He partnered with David Hungerford (1927-1993), a graduate student at the Fox Chase Cancer Center in Philadelphia. Analyzing the white blood cells of patients with this particular form of leukemia, Hungerford consistently noticed that the Chromosome 22 was noticeably short.

The finding was a turning point. Until then, most scientists believed viruses to be the cause of cancer. This new avenue of research fueled decades of scientific research that produced monumental steps in the treatment of cancer.

Gradually, technology improved enough to allow scientists to visualize the genetic material in greater detail. Janet D. Rowley, a University of Chicago researcher, determined the chromosome to result from a translocation, in which portions of two chromosomes exchange places, causing cells to turn malignant. Alfred G. Knudson Jr., a geneticist at Fox Chase, made further progress linking genetics and cancer.
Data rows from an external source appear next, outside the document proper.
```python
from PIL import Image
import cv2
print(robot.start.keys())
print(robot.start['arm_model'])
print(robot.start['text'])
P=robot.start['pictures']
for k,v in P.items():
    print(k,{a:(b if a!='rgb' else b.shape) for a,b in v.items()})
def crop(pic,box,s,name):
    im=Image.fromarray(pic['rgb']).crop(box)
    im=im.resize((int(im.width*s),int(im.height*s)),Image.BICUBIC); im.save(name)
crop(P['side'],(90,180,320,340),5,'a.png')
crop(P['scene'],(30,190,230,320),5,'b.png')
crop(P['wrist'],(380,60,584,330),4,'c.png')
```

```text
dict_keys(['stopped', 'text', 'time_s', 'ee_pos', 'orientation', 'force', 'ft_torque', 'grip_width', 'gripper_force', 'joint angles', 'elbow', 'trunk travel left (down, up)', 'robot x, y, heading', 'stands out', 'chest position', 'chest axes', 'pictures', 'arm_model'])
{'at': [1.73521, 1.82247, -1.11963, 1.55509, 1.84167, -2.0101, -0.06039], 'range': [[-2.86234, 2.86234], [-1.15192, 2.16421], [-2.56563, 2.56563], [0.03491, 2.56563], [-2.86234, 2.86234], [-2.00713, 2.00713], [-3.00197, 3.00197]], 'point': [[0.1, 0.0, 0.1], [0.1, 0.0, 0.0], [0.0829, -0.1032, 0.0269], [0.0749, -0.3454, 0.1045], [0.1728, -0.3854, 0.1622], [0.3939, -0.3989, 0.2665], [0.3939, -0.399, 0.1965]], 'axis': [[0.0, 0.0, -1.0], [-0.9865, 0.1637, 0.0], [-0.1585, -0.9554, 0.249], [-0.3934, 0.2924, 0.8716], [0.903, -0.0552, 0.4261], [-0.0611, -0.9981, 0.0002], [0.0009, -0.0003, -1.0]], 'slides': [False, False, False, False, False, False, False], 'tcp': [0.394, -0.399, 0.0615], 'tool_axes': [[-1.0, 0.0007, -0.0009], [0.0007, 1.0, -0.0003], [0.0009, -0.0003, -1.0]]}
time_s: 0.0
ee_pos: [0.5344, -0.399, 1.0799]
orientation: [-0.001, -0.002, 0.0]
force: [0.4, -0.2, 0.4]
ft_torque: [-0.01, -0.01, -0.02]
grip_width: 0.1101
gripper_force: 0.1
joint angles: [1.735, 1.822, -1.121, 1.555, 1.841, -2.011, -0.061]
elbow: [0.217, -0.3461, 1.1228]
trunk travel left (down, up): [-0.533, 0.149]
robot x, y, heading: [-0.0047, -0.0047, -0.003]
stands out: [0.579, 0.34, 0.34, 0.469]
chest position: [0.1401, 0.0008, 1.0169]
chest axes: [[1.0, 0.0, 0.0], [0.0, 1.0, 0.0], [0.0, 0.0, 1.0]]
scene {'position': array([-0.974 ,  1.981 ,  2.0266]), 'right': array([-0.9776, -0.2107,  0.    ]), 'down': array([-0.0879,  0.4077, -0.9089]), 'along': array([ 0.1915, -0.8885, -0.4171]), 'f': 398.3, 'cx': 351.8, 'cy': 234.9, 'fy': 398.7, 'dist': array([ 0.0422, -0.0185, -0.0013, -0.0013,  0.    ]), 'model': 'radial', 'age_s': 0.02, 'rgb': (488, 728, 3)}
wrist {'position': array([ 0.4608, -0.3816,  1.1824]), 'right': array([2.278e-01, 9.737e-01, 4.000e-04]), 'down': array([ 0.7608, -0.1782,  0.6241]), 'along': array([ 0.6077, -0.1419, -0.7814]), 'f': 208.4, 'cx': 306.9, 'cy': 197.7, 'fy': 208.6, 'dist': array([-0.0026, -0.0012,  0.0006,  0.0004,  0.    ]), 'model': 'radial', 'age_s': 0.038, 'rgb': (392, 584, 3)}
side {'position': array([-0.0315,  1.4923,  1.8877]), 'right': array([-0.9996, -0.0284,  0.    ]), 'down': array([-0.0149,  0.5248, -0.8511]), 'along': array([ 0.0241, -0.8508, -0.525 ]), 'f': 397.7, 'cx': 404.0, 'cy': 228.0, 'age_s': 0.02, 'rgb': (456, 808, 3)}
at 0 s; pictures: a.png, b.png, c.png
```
In 1998, Nowell, Rowley and Knudson received Lasker Awards for their combined work in this area. At present, drugs have been developed that hold chronic myeloid leukemia in remission for years.

==University of Pennsylvania career==
Nowell received his B.A. from Wesleyan University in 1948 and his M.D. from the University of Pennsylvania in 1952. He spent two years in the US Navy studying radiation and bone marrow transplantation and then returned to UPenn where he joined the faculty in 1956. He served as chair of the department of pathology from 1967-1973, and as the first director of the University of Pennsylvania Cancer Center, now known as the Abramson Cancer Center at the University of Pennsylvania.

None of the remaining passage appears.